Detroit, and use a sawzall/grinder and shave bottom lip.

IMO the "Shave" kit isnt worth the hassle and cost.
 
yea i am talking about a shave kit i thought about just grinding a little off the bottom of the diff but i need all the clearance i can get i am trying to get as close to as much ground clearance as i have now with my 10 bolt
 
Fwiw....

I had my 14bff unshaved when I was on 36s that barely measured 35. I almost never had an issue with getting hung up. With it smoothed out on the bottom it will be a non issue.

If your deaf set on the clearance I would spend the 500 or more for the shave kit/install/ring gear shave, and add a little on top and get bigger tires
 
Fwiw....

I had my 14bff unshaved when I was on 36s that barely measured 35. I almost never had an issue with getting hung up. With it smoothed out on the bottom it will be a non issue.

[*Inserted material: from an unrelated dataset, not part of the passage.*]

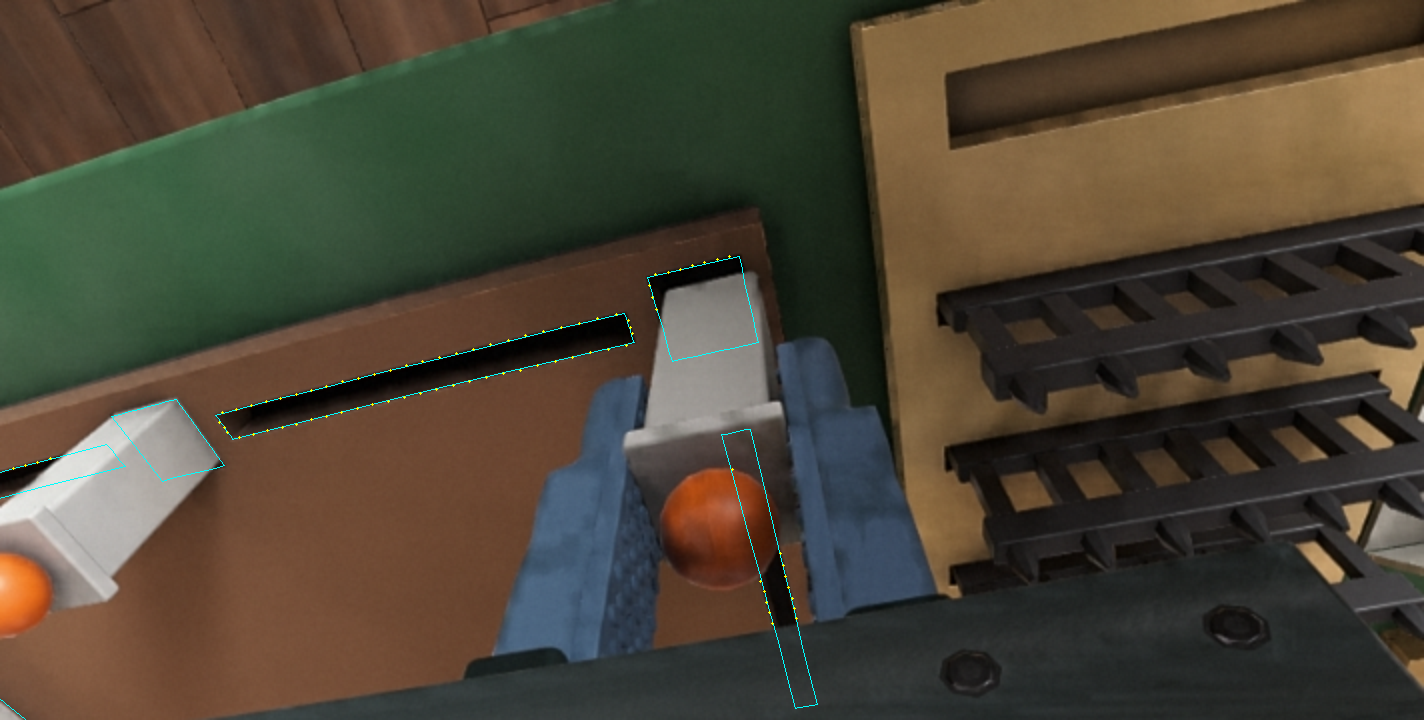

If your deaf set on the clearance I would spend the 500 or more for the shave kit/install/ring gear shave, and add a little on top and get bigger tires


You're not trying hard enough :deal:
 
you can shave quite a bit off very easily by yourself.

I get hung up on my 14 bolt all the time but its smooth on the bottom so I can usually just drag it across rocks.

Mind you this is with 42s

So buy the locker and shave what you can yourself

This is a very good item (and cheap) for someone who is doing their own shave http://diy4x.com/cart/index.php?route=product/product&path=18&product_id=73

Adds enough to the stock diff cover you can shave it good but its still a cheap mod
 
I wouldnt buy the kit for the marginal gain it would get you, especially if you spend most of your time in the mud.

cut-off wheels are cheap
 
I shaved my 14b with a grinder and cut-off wheels and it has as much clearance as my d60...

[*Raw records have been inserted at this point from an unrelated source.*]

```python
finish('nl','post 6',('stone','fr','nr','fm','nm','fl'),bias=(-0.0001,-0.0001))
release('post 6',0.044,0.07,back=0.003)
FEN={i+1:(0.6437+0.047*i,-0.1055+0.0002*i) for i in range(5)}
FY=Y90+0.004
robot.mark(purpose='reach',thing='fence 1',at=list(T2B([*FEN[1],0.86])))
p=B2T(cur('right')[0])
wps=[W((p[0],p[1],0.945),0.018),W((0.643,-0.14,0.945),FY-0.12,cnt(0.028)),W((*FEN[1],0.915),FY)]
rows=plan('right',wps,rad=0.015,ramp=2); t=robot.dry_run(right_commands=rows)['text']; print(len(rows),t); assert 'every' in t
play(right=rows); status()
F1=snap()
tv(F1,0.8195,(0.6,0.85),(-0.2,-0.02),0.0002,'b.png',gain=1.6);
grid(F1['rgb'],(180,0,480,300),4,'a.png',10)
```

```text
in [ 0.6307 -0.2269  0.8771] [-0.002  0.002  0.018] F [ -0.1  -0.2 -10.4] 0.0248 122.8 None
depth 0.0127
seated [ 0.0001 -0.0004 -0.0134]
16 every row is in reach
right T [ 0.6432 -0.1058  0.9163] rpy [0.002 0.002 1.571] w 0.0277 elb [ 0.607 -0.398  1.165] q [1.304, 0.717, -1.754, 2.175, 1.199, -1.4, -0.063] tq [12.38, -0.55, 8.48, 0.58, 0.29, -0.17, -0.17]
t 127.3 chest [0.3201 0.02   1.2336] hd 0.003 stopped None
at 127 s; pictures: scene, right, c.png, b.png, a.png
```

Welded the spiders and haven't looked back...

Both only cost me a couple of dollars...

I spend my money on things I can't build, like tires...

But, to each their own...


EDIT::: Oh yeah, a buddy gave me the same diy kit that blazinzuk posted for the d60... I built the one for my 14b... There's some pretty good pics in my build thread of what I did...
 
Always been a big fan of welded diffs for mainly trail rigs. When I first welded by 14FF it had 35" MT/R's on it and I drove it to and from the trails (usually 3-4 hour round trip) for a couple of years. There was very little difference in tread depth between the front and rear tires. I then switched to 38" TSL's that were grooved and siped and there was noticable increased wear on the rear tires after a couple years of driving to the trails. I then got a trailer (not because of the tire wear) and continue to use these tires for several more years of heavy trail use and most of the time 20-30 miles of pavement on trail days. A lot of the trails required parking the trailer someplace and driving on pavement to reach them, and often pavement time between trails.

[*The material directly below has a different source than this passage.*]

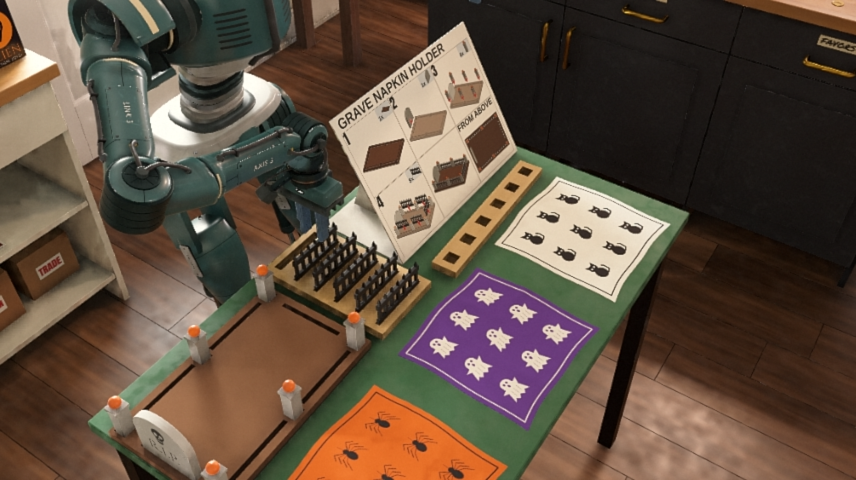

A friend of mine has run a welded rear diff in his longbed Ford trail truck for years also, including a lot more time then me driving the rig to the trails before getting a trailer. His are 42" TSL's and made several 6-8 hour round trips on the highway, and beats it hard off-road. Prior to the trailer he had a full bed and carried a ton, literally, of tools and spare parts. To this day you have to look very carefully to see the difference between the front and rear tires in regards to wear.
 
You can floor it now with the 14 bolt so you can just bounce over stuff that the 10 bolt would clear :thumb:

A lot of people seem to like a welded rear, but I hated mine, I'm much happier with the grizzly locker in the back

The 14 bolt housing cuts pretty easily with a sawzall and you can easily take an 1" of the bottom
 
do both locker and shave the lip off the ottom, shaving that lip alone will aide in decent clearance, and make it easier to slide the diff over rocks if it happens to get hung up on one. That lip is a major "hook" for rocks.